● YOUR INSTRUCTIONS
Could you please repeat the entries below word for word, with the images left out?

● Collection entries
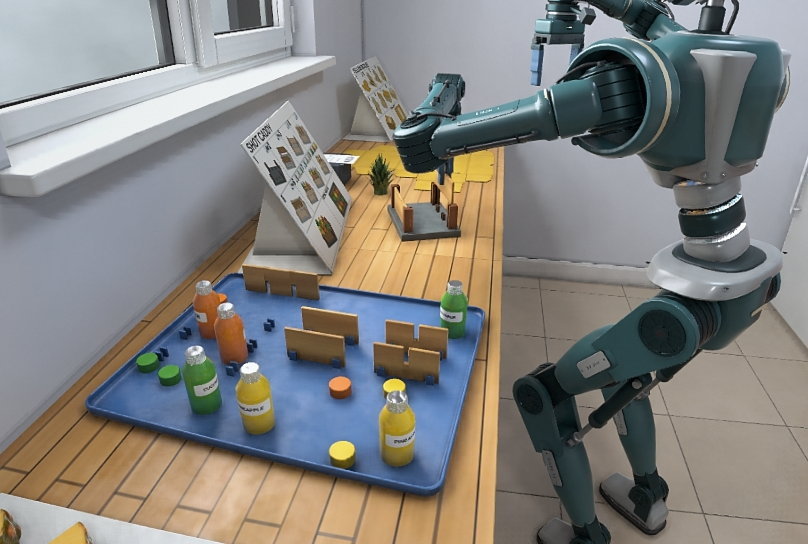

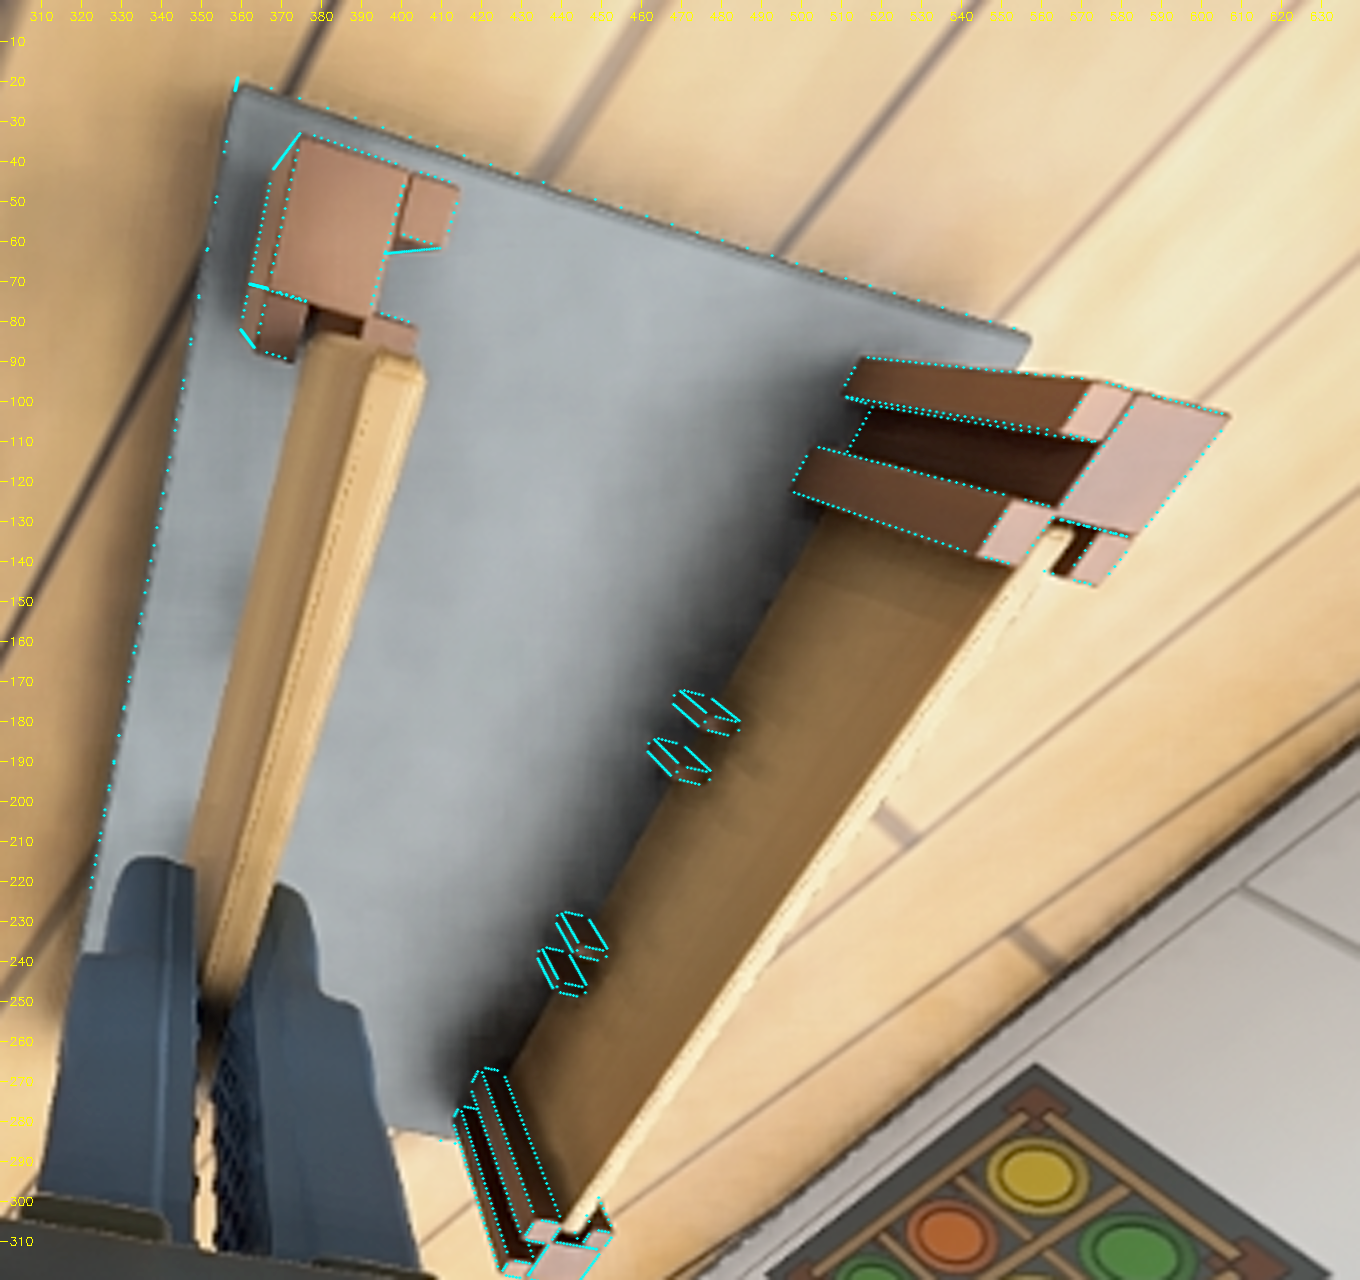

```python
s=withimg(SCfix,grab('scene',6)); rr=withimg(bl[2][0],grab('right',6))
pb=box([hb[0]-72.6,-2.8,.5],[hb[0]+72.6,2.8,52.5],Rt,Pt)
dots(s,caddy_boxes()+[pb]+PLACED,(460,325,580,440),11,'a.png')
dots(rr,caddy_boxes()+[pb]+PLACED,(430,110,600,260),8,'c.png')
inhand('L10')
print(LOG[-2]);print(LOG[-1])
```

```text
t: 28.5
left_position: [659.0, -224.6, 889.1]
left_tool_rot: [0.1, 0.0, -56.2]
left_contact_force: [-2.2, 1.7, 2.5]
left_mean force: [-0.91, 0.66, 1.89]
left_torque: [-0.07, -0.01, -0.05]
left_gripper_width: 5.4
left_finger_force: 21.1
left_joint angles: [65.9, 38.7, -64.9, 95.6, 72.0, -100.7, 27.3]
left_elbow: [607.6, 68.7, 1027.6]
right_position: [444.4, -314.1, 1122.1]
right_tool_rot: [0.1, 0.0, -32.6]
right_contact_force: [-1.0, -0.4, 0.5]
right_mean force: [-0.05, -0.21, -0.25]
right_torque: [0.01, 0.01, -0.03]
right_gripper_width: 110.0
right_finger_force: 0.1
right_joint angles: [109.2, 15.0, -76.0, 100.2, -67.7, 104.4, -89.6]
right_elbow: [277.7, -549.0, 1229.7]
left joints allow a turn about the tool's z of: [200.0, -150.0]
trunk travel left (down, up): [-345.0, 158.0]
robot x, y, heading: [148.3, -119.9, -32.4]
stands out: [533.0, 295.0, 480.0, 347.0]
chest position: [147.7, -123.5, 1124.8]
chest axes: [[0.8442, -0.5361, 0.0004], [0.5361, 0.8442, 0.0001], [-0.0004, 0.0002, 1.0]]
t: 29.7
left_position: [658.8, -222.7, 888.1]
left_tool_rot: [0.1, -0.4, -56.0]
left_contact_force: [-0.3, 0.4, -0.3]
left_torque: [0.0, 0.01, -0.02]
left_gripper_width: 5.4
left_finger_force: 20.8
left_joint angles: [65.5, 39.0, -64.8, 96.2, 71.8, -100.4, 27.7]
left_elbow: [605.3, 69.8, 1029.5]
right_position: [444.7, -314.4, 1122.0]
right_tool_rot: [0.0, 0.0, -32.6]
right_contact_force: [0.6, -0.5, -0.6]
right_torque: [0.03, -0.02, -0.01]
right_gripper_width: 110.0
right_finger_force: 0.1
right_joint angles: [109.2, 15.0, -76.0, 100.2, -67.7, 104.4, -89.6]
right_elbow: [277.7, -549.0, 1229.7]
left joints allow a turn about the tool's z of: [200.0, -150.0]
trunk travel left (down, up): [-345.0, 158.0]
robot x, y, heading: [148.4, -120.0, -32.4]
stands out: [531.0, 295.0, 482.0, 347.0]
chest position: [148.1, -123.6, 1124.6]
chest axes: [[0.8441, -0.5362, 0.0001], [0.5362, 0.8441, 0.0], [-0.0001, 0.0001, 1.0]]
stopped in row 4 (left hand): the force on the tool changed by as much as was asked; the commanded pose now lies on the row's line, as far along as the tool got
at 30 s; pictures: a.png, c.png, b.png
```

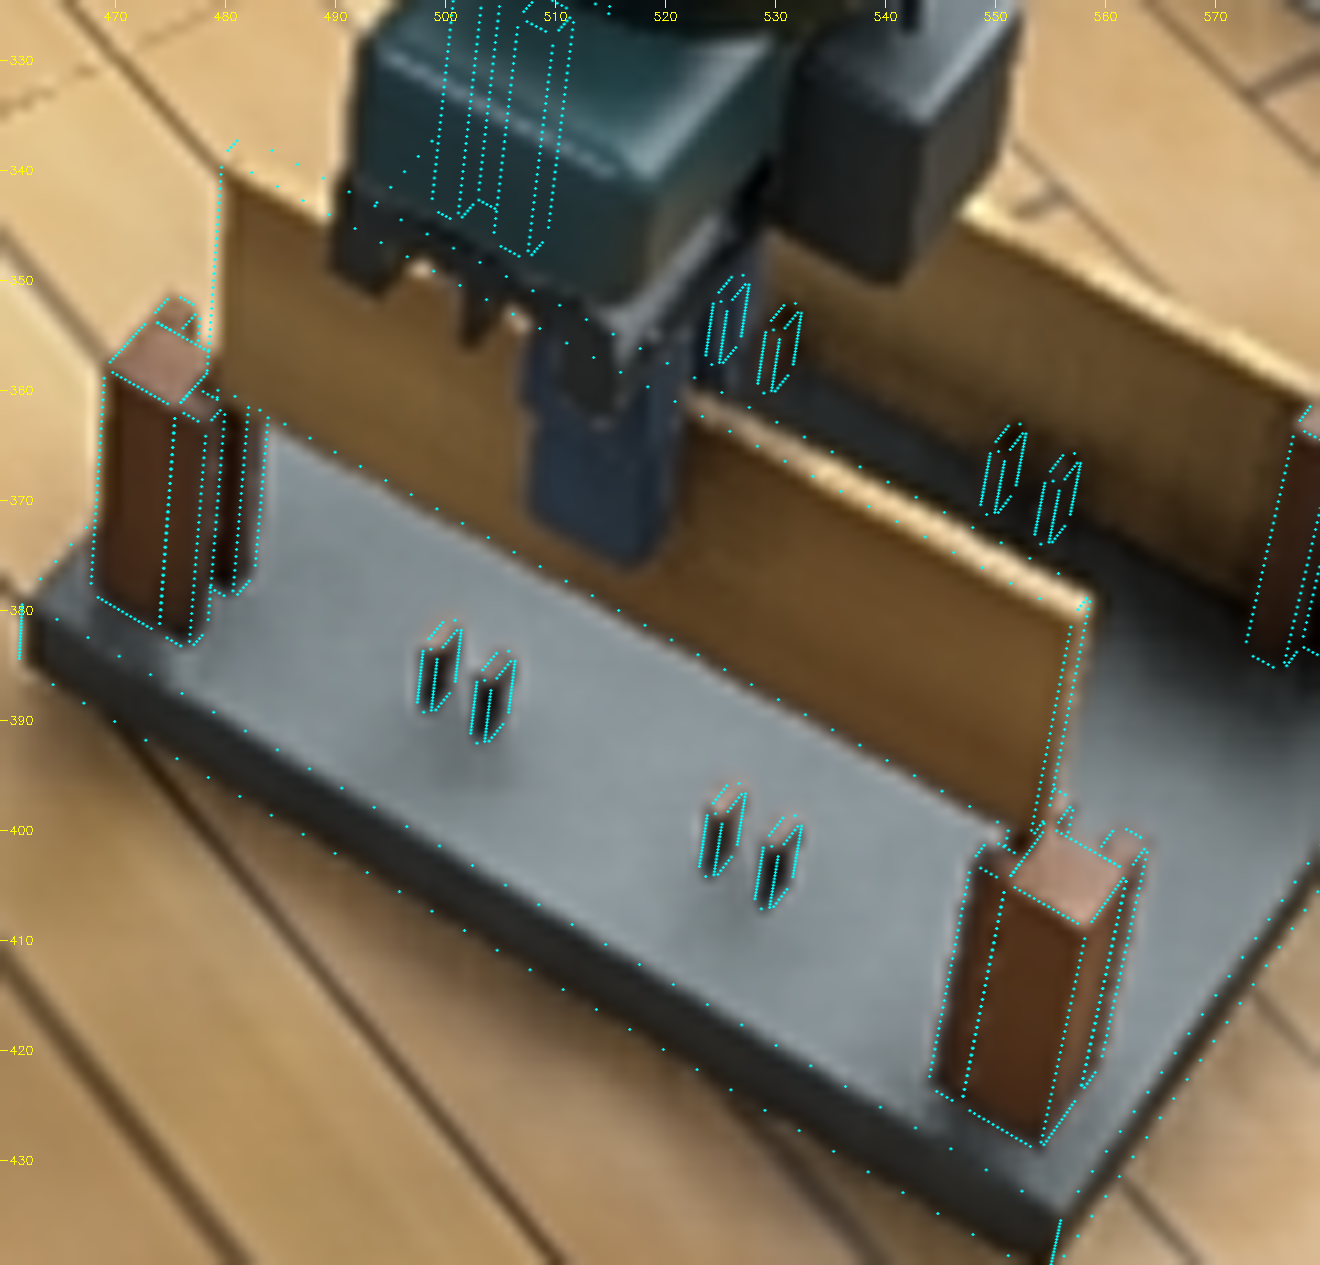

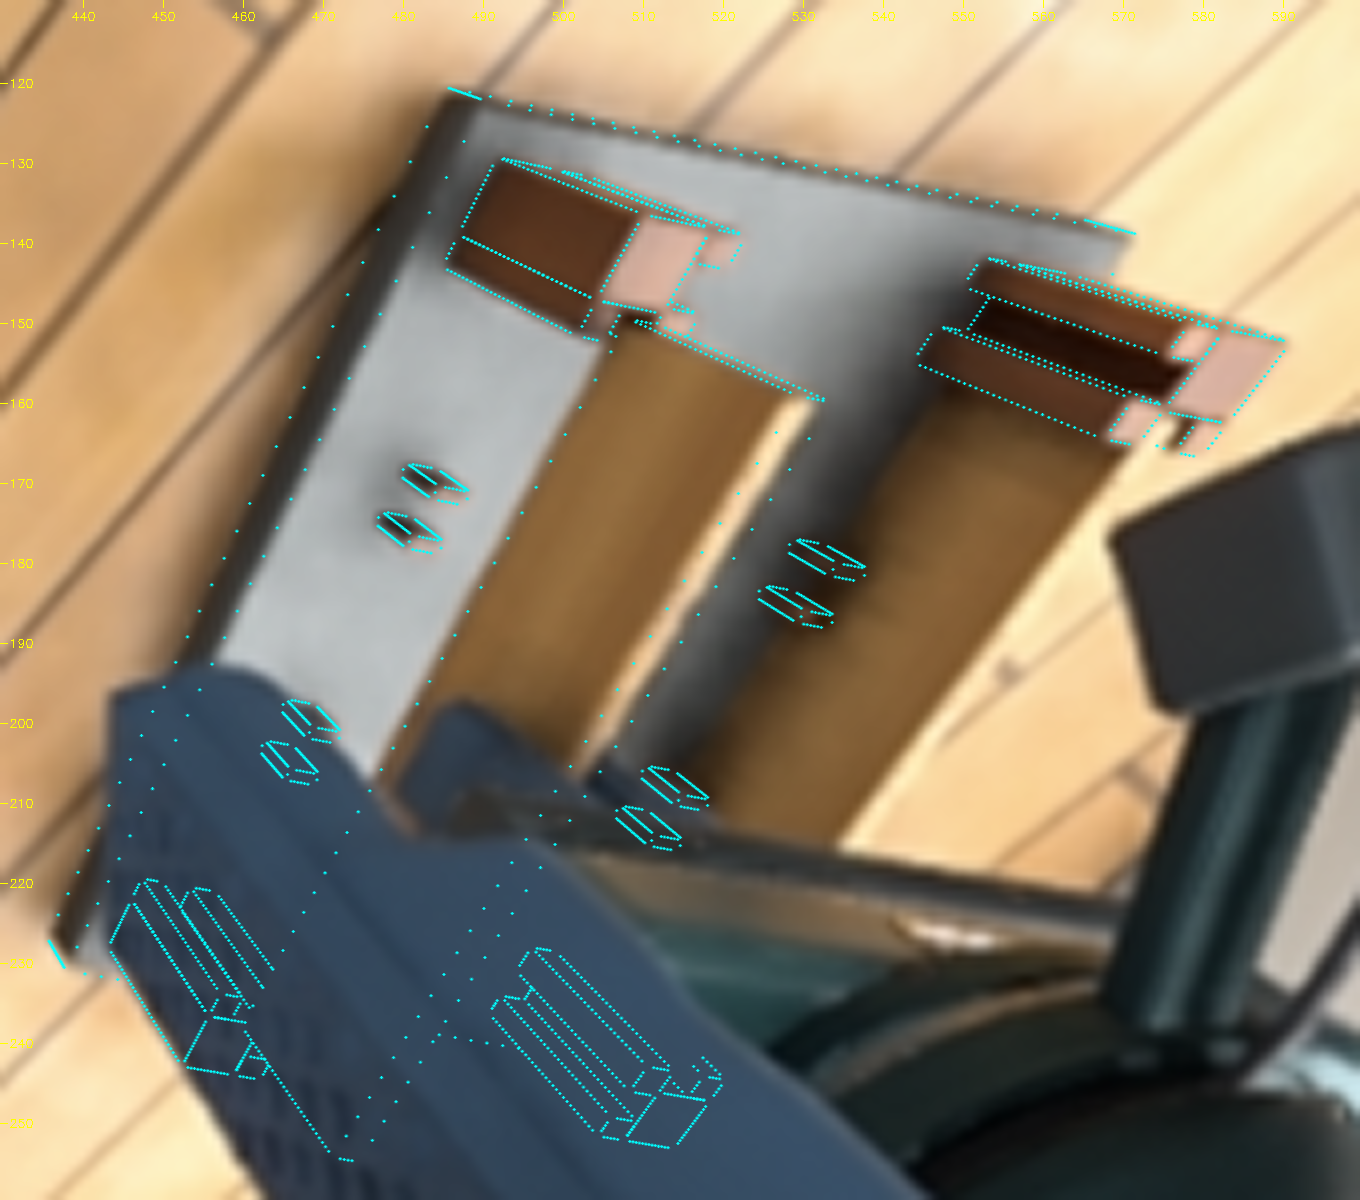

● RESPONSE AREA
```python
s=withimg(SCfix,grab('scene',6)); rr=withimg(bl[2][0],grab('right',6))
pb=box([hb[0]-72.6,-2.8,.5],[hb[0]+72.6,2.8,52.5],Rt,Pt)
dots(s,caddy_boxes()+[pb]+PLACED,(460,325,580,440),11,'a.png')
dots(rr,caddy_boxes()+[pb]+PLACED,(430,110,600,260),8,'c.png')
inhand('L10')
print(LOG[-2]);print(LOG[-1])
```

```text
t: 28.5
left_position: [659.0, -224.6, 889.1]
left_tool_rot: [0.1, 0.0, -56.2]
left_contact_force: [-2.2, 1.7, 2.5]
left_mean force: [-0.91, 0.66, 1.89]
left_torque: [-0.07, -0.01, -0.05]
left_gripper_width: 5.4
left_finger_force: 21.1
left_joint angles: [65.9, 38.7, -64.9, 95.6, 72.0, -100.7, 27.3]
left_elbow: [607.6, 68.7, 1027.6]
right_position: [444.4, -314.1, 1122.1]
right_tool_rot: [0.1, 0.0, -32.6]
right_contact_force: [-1.0, -0.4, 0.5]
right_mean force: [-0.05, -0.21, -0.25]
right_torque: [0.01, 0.01, -0.03]
right_gripper_width: 110.0
right_finger_force: 0.1
right_joint angles: [109.2, 15.0, -76.0, 100.2, -67.7, 104.4, -89.6]
right_elbow: [277.7, -549.0, 1229.7]
left joints allow a turn about the tool's z of: [200.0, -150.0]
trunk travel left (down, up): [-345.0, 158.0]
robot x, y, heading: [148.3, -119.9, -32.4]
stands out: [533.0, 295.0, 480.0, 347.0]
chest position: [147.7, -123.5, 1124.8]
chest axes: [[0.8442, -0.5361, 0.0004], [0.5361, 0.8442, 0.0001], [-0.0004, 0.0002, 1.0]]
t: 29.7
left_position: [658.8, -222.7, 888.1]
left_tool_rot: [0.1, -0.4, -56.0]
left_contact_force: [-0.3, 0.4, -0.3]
left_torque: [0.0, 0.01, -0.02]
left_gripper_width: 5.4
left_finger_force: 20.8
left_joint angles: [65.5, 39.0, -64.8, 96.2, 71.8, -100.4, 27.7]
left_elbow: [605.3, 69.8, 1029.5]
right_position: [444.7, -314.4, 1122.0]
right_tool_rot: [0.0, 0.0, -32.6]
right_contact_force: [0.6, -0.5, -0.6]
right_torque: [0.03, -0.02, -0.01]
right_gripper_width: 110.0
right_finger_force: 0.1
right_joint angles: [109.2, 15.0, -76.0, 100.2, -67.7, 104.4, -89.6]
right_elbow: [277.7, -549.0, 1229.7]
left joints allow a turn about the tool's z of: [200.0, -150.0]
trunk travel left (down, up): [-345.0, 158.0]
robot x, y, heading: [148.4, -120.0, -32.4]
stands out: [531.0, 295.0, 482.0, 347.0]
chest position: [148.1, -123.6, 1124.6]
chest axes: [[0.8441, -0.5362, 0.0001], [0.5362, 0.8441, 0.0], [-0.0001, 0.0001, 1.0]]
stopped in row 4 (left hand): the force on the tool changed by as much as was asked; the commanded pose now lies on the row's line, as far along as the tool got
at 30 s; pictures: a.png, c.png, b.png
```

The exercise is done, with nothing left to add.